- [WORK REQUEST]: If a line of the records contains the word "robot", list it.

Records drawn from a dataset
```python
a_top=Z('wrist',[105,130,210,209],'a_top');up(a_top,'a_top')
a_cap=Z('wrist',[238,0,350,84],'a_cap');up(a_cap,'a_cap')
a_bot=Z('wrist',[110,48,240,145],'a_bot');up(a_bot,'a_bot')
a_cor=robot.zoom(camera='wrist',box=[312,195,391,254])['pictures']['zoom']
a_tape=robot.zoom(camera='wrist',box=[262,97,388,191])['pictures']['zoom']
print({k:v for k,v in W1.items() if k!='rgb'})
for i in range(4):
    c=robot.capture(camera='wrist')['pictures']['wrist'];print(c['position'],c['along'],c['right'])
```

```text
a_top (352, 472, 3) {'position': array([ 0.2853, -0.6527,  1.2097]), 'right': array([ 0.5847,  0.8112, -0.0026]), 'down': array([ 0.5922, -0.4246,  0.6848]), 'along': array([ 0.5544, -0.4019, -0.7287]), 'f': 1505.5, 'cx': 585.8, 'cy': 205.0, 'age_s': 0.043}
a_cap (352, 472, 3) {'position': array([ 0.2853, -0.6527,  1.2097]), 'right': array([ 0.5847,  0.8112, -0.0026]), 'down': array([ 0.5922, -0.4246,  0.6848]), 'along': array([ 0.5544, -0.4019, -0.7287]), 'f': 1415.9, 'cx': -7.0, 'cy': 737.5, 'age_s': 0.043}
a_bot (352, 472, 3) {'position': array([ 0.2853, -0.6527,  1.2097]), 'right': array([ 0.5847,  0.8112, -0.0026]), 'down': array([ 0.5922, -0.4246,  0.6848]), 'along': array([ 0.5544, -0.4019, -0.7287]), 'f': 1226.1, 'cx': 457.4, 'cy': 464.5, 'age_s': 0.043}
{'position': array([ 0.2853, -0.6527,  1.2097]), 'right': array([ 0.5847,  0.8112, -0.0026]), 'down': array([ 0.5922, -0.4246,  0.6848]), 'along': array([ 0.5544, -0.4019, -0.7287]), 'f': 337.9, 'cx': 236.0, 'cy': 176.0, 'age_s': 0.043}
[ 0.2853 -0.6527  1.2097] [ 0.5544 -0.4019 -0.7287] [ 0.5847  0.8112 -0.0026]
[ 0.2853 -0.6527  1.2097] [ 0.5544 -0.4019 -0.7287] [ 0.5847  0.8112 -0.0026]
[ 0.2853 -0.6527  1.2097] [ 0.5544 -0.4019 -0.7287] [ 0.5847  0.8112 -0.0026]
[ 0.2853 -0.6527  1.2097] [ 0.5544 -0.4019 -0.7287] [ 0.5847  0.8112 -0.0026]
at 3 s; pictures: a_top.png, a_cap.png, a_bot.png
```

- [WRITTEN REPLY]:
a_cor=robot.zoom(camera='wrist',box=[312,195,391,254])['pictures']['zoom']
a_tape=robot.zoom(camera='wrist',box=[262,97,388,191])['pictures']['zoom']
    c=robot.capture(camera='wrist')['pictures']['wrist'];print(c['position'],c['along'],c['right'])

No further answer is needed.